We also had Hand of Odd. We spent a lot of time on that. Hand of Odd, in a simple way, was based on the idea that, two opposing parties do the same thing to try to beat one another: exploit the environment, turn it into shit, cut everything down, mine everything, build it into weapons, armaments, and defense budgets, and attack another party that is doing the same thing. And when you finally beat them, you have a devastated, apocalyptic landscape and you go, “I won!”
There it is. There’s our model of the world today.
Well, what if we didn’t just have two industrial cultures that were raping the landscape. What if one culture was more indigenous and thrives off the power of plants? They are about regenerating a natural landscape. The other is an industrial culture and is about harvesting a landscape. So we have a push and pull about how you get your power. You’re either chopping down trees in order to get your weapons or you’re growing more in order to channel the vibrant prana power of the forest, and then we’re building defenses that way.
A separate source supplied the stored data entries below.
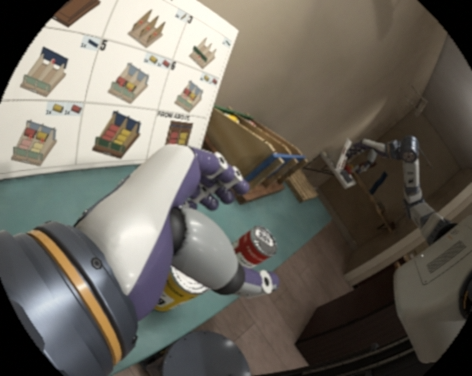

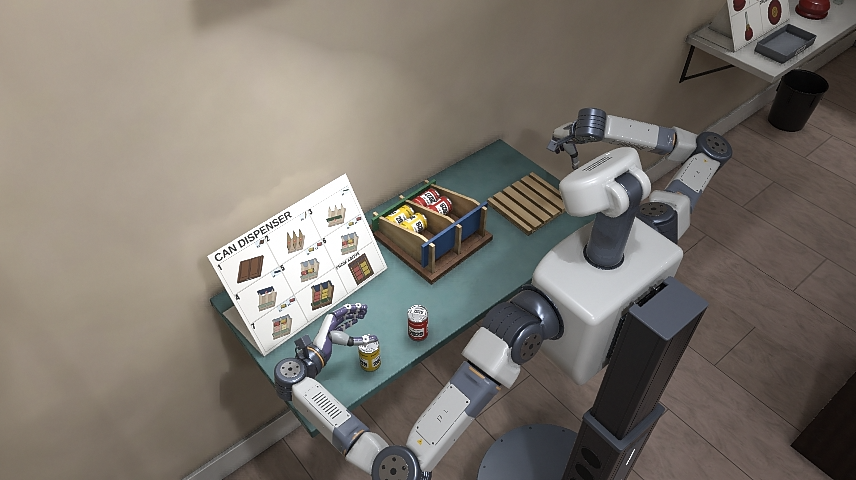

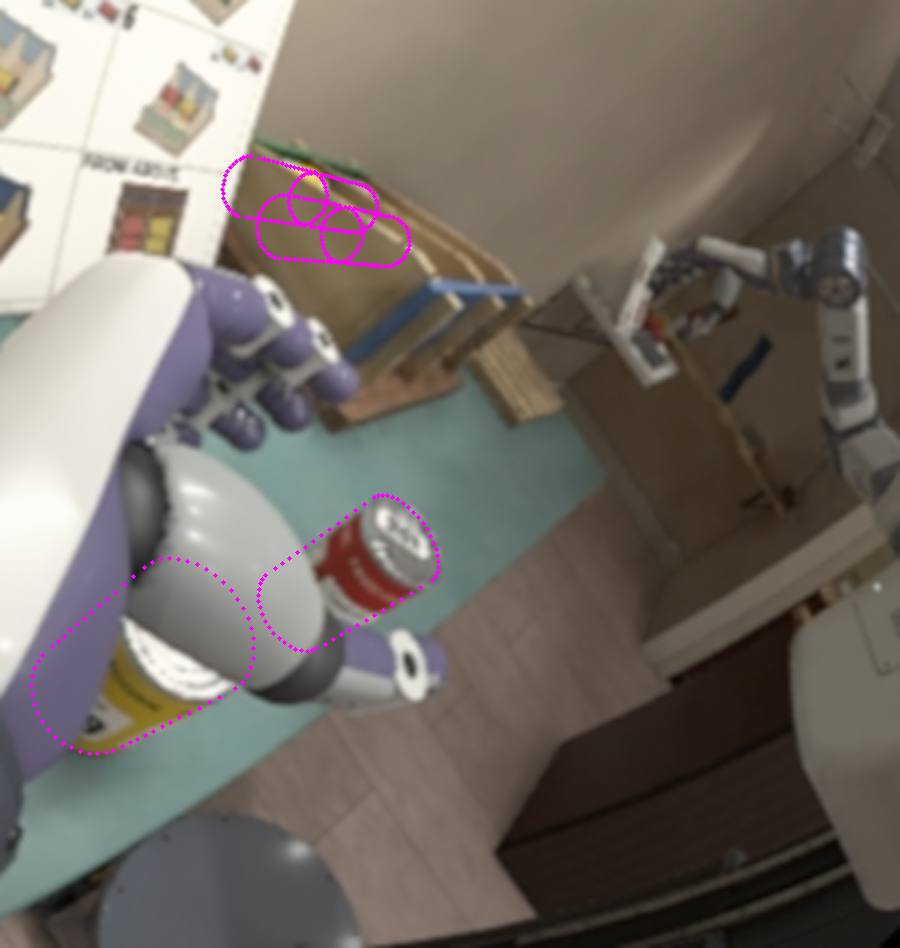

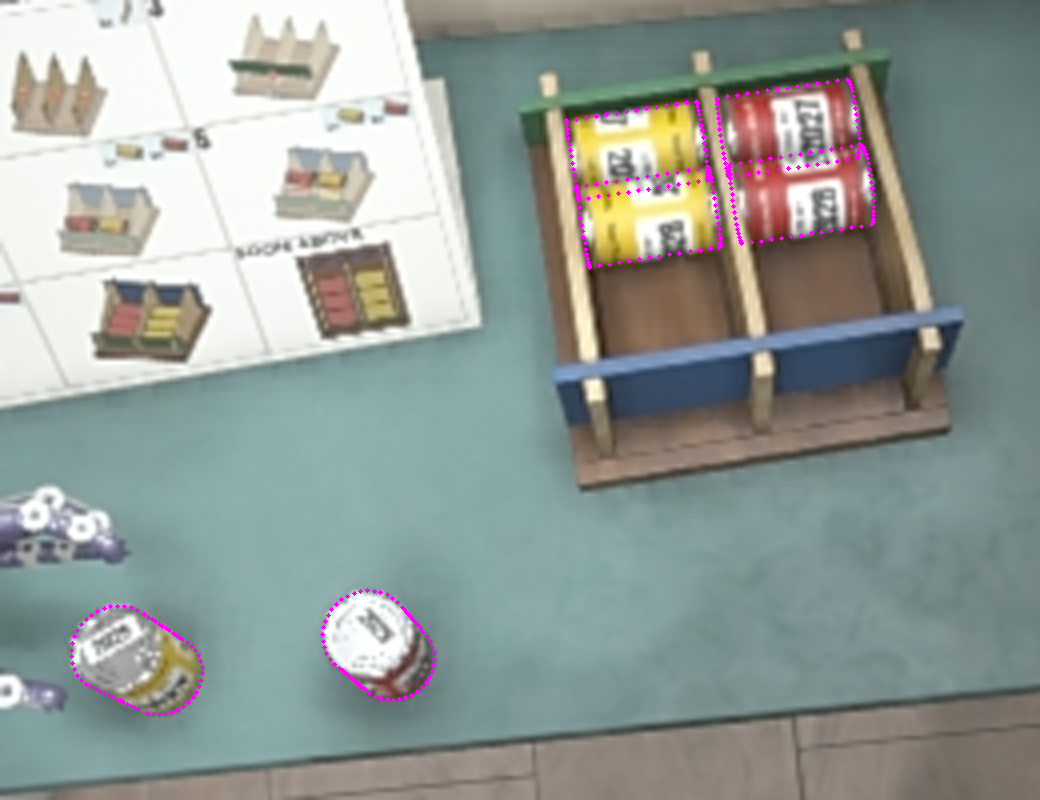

We wanted to create this ideological tug of war between sustainable and indigenous cultures who are able to take life and turn that into power and others who process and harvest life and turn that into very mechanical things. That was the idea behind Hand of Odd.
What each of these games do when we conceptually develop them, even if we don’t get into actual development, they strengthen the reservoir of information that provides the background to our world. Then, whatever we’re doing, we go, oh, we have all these points of reference to go on. Those two properties were on two different continents.
We also have the rest of the Quintology. It’s really about Abe’s story, from the beginning of being a lowly third world slave laborer to eventually winding up dead, smack center in a giant Metropolis, in the heart of consumerism. What is going to happen to this lowly slave who goes from the butthole of the world to the center of cosmopolitanism when he notices that these rocks that people were slaving for are now worn on beautiful womens’ rings? That is the path of the Quintology. We haven’t even gotten into the populated places of Abe’s story yet. I have hundreds of paintings that mapped out the movies for this story. We just haven’t put those out there yet. We’ve done lots of work developing landscapes that we haven’t hit yet in any of the games. That gives us our depth. We know what that depth is. The audience hasn’t seen it yet, but when we do deliver, I think the audience will feel it. I think that’s a big reason why we have some of the dedicated fans that we do. They feel the depth there.”
Finally, we always like to end interviews with this soul-searching question: where do you store your ketchup? In the cupboard or the fridge?
I gotta tell you. I was just told to back off on whey and wheat and stuff like that. So I haven’t been eating bread. But okay: when I do, it’s sourdough and I keep it in the freezer. So a loaf lasts me a couple months. Otherwise, it goes bad in a week, right? It’s just me and Sherry. The dogs don’t eat the bread.